Смертельная бледность сменила яркий румянец гнева, пылавший на ее лице.
— Когда? — шепнула она, низко опустив голову на руки и сама опускаясь на стул.
— На будущей неделе. Но что это с вами опять? — тревожно спросил он.
— Ничего; я не совсем здорова, — с трудом выговорила она побелевшими губами. — Я пойду к себе.
Она шатаясь вышла из комнаты, оставив Александра Михайловича в большом недоумении.
Время быстро летело, наступил день отъезда графа Владимира. Хотя это было в четверг, Анжелика была дома, так как всю неделю ее била лихорадка и она чувствовала страшную ломоту во всем теле.
Старый граф один ехал провожать сына на вокзал, остальные прощались с ним дома.
Владимир был слегка взволнован.
Он крепко обнял мать и сестру и оглядел комнату, желая проститься с Анжеликой, но ее здесь не было.
— Где Анжелика? — спросил он.
— Вероятно, у себя, — сказала Марья Осиповна. — Оставь ее, ты опоздаешь.
Но Владимир сам побежал к ней. Постучавшись сперва, но не получив ответа, он вошел.
Анжелика лежала на кровати.
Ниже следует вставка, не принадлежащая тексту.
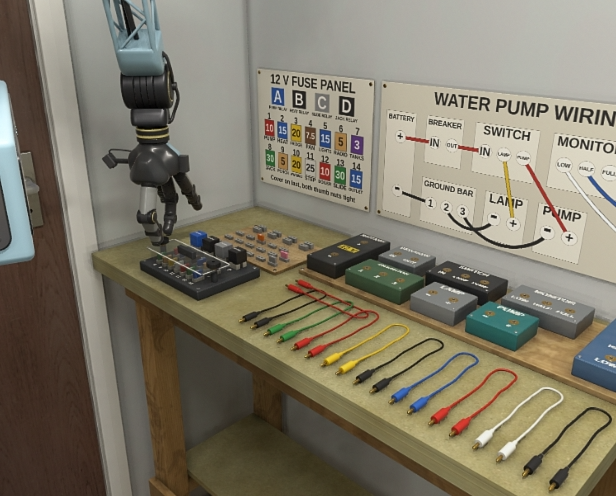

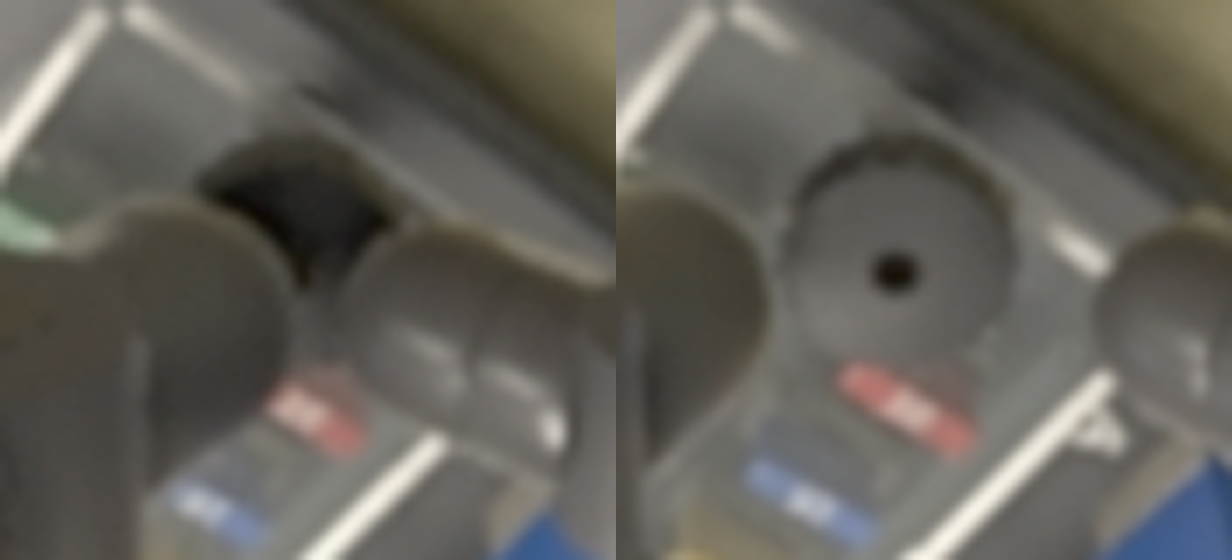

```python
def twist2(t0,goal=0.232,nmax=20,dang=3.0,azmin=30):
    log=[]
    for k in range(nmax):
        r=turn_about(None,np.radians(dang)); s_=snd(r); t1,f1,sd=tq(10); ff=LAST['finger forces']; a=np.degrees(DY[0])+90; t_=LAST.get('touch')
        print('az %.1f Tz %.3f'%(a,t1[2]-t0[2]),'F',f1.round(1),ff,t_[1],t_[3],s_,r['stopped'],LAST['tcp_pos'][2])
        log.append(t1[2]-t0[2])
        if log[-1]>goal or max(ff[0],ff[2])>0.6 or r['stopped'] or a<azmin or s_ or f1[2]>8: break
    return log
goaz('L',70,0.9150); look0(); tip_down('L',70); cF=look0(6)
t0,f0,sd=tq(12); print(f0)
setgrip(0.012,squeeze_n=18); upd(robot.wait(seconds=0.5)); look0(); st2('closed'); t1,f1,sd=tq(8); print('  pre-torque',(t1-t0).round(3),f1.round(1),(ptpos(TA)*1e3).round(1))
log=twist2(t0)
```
Он подошел к ней.
— Вы нездоровы, Анжелика, не вставайте, — предупредил он, заметя ее движение, — я пришел только проститься с вами.
Он взял ее за руку и испугался, увидев безграничное отчаяние в ее выразительных глазах.
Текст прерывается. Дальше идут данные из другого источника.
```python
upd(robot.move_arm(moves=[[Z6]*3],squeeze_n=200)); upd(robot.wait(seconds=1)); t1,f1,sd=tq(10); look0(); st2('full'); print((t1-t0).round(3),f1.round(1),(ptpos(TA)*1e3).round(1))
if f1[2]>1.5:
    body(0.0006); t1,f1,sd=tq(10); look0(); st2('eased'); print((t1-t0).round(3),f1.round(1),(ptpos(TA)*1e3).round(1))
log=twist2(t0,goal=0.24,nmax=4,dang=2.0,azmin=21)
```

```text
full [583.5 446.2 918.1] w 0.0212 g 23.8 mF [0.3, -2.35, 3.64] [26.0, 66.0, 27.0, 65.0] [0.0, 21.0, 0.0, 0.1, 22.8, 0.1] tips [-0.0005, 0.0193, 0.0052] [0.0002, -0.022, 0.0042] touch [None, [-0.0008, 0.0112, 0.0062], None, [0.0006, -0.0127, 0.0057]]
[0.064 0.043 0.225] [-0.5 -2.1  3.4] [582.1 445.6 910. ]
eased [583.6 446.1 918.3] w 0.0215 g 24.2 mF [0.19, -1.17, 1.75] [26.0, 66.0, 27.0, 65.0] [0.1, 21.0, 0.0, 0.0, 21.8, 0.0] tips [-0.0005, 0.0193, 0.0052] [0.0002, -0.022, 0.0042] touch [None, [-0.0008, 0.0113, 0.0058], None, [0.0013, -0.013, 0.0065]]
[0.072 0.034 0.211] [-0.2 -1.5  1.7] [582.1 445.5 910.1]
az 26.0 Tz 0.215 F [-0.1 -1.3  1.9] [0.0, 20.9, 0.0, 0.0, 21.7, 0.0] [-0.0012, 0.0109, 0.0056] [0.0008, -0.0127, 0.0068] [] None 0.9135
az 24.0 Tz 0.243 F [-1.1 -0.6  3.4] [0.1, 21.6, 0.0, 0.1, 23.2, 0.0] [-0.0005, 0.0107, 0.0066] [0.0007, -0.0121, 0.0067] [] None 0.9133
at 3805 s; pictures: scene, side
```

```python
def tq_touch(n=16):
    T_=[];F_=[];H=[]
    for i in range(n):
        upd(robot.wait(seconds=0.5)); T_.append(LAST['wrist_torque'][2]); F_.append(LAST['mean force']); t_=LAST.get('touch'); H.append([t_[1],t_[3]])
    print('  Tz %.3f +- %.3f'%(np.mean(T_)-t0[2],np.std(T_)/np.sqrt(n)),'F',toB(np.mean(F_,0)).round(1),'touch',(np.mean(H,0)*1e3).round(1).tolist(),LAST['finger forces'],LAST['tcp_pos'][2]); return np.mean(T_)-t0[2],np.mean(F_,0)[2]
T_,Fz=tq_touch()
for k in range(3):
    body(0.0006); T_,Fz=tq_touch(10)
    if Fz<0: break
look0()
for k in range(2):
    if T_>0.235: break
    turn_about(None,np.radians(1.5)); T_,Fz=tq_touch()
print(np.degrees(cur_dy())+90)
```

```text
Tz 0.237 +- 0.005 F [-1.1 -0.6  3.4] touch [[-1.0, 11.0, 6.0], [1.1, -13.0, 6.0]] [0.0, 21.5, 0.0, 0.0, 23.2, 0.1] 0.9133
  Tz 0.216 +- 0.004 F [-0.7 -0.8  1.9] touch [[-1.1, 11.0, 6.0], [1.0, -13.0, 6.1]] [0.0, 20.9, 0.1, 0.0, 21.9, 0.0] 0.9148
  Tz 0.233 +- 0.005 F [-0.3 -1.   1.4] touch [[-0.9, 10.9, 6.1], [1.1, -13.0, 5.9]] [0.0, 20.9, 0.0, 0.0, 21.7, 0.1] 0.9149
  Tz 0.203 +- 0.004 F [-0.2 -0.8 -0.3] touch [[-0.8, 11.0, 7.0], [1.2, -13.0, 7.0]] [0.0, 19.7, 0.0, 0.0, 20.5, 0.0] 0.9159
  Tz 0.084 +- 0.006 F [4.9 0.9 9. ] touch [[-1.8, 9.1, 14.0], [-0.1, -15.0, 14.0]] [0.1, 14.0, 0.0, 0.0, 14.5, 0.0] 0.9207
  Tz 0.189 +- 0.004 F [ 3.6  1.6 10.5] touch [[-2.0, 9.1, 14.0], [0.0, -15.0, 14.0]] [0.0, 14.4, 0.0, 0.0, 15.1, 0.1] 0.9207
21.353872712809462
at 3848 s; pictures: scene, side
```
Она бессознательно подняла руки и обхватила его за шею.
Владимир быстро наклонился и поцеловал ее холодные бледные губы, весь вспыхнул, выпрямился и выбежал вон из комнаты.
Анжелика вскочила, хотела броситься за ним, но зашаталась и без чувств упала на ковер.
Ее подняла вошедшая прислуга и уложила в постель.
У ней открылась нервная горячка.
Два месяца провела она между жизнью и смертью, а потом, для поправления надломленного серьезной болезнью здоровья, уехала с семейством ее профессора пения в Италию.
Там пробыла она полгода, вернулась ненадолго в Варшаву и вместе с Ладомирскими отправилась в их имение около этого города.
Старый граф быстро дряхлел и, удалившись за год перед этим от дел, не покидал деревни.
Когда зимой графиня с дочерью уехали в Варшаву, граф с Анжеликой остался в имении.
После своей болезни она страшно выросла и хорошела, как говорится, не по дням, а по часам.